Túpac Amaru, hijo del Dios Serpiente; hecho con la nieve del Salqantay; tu sombra llega al profundo corazón como la sombra del dios montaña, sin cesar y sin límites...
Padre nuestro, escucha atentamente la voz de nuestros ríos; escucha a los temibles árboles de la gran selva; el canto endemoniado, blanquísimo del mar; escúchalos, padre mío, Serpiente Dios. ¡Estamos vivos, todavía somos! Del movimiento de los ríos y las piedras, de la danza de los árboles y montañas, de su movimiento, bebemos sangre poderosa, cada vez más fuerte. ¡Nos estamos levantando, por tu causa, recordando tu nombre y tu muerte!
Jose María Arguedas
Antes de partir, Juan Jiménez me entregó un dossier de fotocopias con información acerca de varios autores latinoamericanos.

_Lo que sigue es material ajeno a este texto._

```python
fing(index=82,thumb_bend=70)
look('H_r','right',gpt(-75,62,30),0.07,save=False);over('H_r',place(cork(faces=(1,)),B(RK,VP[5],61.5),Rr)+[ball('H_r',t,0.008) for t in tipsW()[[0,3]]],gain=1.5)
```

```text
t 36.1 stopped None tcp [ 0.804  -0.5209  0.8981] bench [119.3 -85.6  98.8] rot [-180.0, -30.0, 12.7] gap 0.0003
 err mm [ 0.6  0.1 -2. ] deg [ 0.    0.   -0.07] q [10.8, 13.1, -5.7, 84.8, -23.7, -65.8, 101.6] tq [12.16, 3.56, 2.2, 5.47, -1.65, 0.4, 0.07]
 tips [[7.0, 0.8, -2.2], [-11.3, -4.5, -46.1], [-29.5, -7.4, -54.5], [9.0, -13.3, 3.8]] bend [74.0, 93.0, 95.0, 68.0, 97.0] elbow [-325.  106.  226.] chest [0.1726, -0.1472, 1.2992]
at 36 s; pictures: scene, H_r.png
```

Uno de ellos, desconocido para mí, era Jose María Arguedas. Días después, al hablar con él desde Barcelona, Juan insistió en ese nombre. "¿Leíste lo de Arguedas?" No lo había leído todavía, pero ante tal énfasis opté por no demorar más el encuentro con el escritor y etnólogo peruano. Tras leer la información biobibliográfica, me hice con un ejemplar de la novela Los ríos profundos y con un número antiguo de la revista Anthropos que encontré en "La Central" del Raval, titulado "JOSE MARÍA ARGUEDAS: Indigenismo y mestizaje cultural como crisis contemporánea hispanoamericana". Empaqueté ambos textos en mi equipaje y con ellos me vine al altiplano, donde poco después comencé su lectura.
Arguedas (Andahuaylas, 1911-Lima, 1969) es un poeta quechua trabado en un literato blanco, y es el conflicto entre ambas tradiciones culturales, la de los dominados y la de los dominadores, el núcleo fundamental de su obra. La novela Los ríos profundos (1958) habla de la primera adolescencia de Ernesto, trasunto del propio Arguedas, que viaja con su padre por el sur del Perú, acompañándole en su oficio de abogado itinerante. La novela comienza en Cuzco, antigua capital de los incas, adonde el niño ha llegado después de visitar innumerables pueblos y ciudades de la sierra. Ernesto, que ha crecido junto a los siervos quechuas de su madrastra, que ha aprendido su lengua y ve el mundo a través de sus ojos, va relatando en primera persona el encuentro con las piedras, con los hombres y las mujeres, con los ríos, los barrancos, la flora y la fauna, en una selva de símbolos en que la religiosidad indígena, con su culto a la naturaleza y a los objetos sagrados, juega un rol muy importante, a la vez que se refleja el sincretismo propio de estos pueblos, en una identificación del indio con el doliente cristiano. También se expresa el drama de esta religiosidad, administrada por los blancos, en este caso la figura del Padre Linares, director del colegio de Abancay donde Ernesto ingresa como interno, imagen de la severidad autoritaria aliada con el poder político. Toda la novela es una sucesión de impresiones poéticas a través de la trama en el colegio y en su entorno en medio de los ríos y las montañas como deidades tutelares, las relaciones de poder y de clase entre los alumnos, las amistades y los conflictos entre patrones e indios, con la sombra permanente de la revuelta popular contra la opresión. Arguedas elabora un relato mítico del que el niño es trovador. La sensibilidad de Ernesto, un blanco indio, un "raro", un ser tratado con frecuencia de loco por sus cercanos, nos va guiando a lo largo del relato, con el ruido de los ríos de montaña siempre de fondo.